Der republikanische Favorit McCain bewegt sich freilich in der (relativen) gesellschaftspolitischen „Mitte“, ist für mehr Waffenkontrolle, ein neues Zuwanderungsrecht, gegen die kli­mapolitischen Blockaden der Öllobby um Bush und Cheney und deren Steuerergeschenke an die Reichen. Um den funda­mentalistisch-recht(sradikal)en Rand der Republi­kaner, die ihm misstrauen, zu gewinnen, könnte er die Nummer drei im republikanischen Rennen, Mick Huckabee, als Kandidaten für die Vizepräsi­dentschaft nominieren. Außenpolitisch ist der ehe­malige Kriegsgefangene in Vietnam freilich selbst ein „Hardliner“: Er hat im Vorjahr mit einem ­Auftritt schockiert, bei dem er zur Melodie eines Beach-Boys-Hits „Bomb Iran“ textete. Gegen McCain dürfte Obama bessere Chancen haben als Clinton. Hillary polarisiert – programmatisch nicht nachzuvollziehen – die Wählerschaft stärker als der charismatische Newcomer, gegen sie ginge das gesamte konservative Lager zu den Urnen. Dafür hätte sie in wichtigen Südstaaten dank der vielen Hispanics (bei denen Bill hoch im Kurs stand) und des noch immer existierenden Rassismus bessere Karten als ihr Rivale.
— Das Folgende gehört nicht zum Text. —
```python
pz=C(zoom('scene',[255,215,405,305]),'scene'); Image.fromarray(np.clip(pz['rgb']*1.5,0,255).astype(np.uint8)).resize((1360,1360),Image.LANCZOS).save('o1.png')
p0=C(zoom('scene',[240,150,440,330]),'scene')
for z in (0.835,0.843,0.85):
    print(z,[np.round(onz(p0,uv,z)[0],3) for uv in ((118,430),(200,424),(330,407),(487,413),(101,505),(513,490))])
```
Seriöse Prognosen über die Duellanten sind derzeit also kaum möglich. Völlig unmöglich ist daher auch eine Prognose über den letztlichen Wahlausgang. Nur dessen wahrscheinliche Inszenierungen scheinen klar: McCain gegen Hillary, das wäre der traditionelle Kampf des eher konservativen gegen das eher liberale Amerika, mit der „Frauenfrage“ als Zusatzwürze. Aber ein Wettstreit des 71-jährigen Kriegsveteranen gegen den 46-jährigen Sohn eines Afrikaners – das wäre zusätzlich ein Kampf der Generationen und der Kulturen: eines etablierten Systems gegen eine offene Gesellschaft.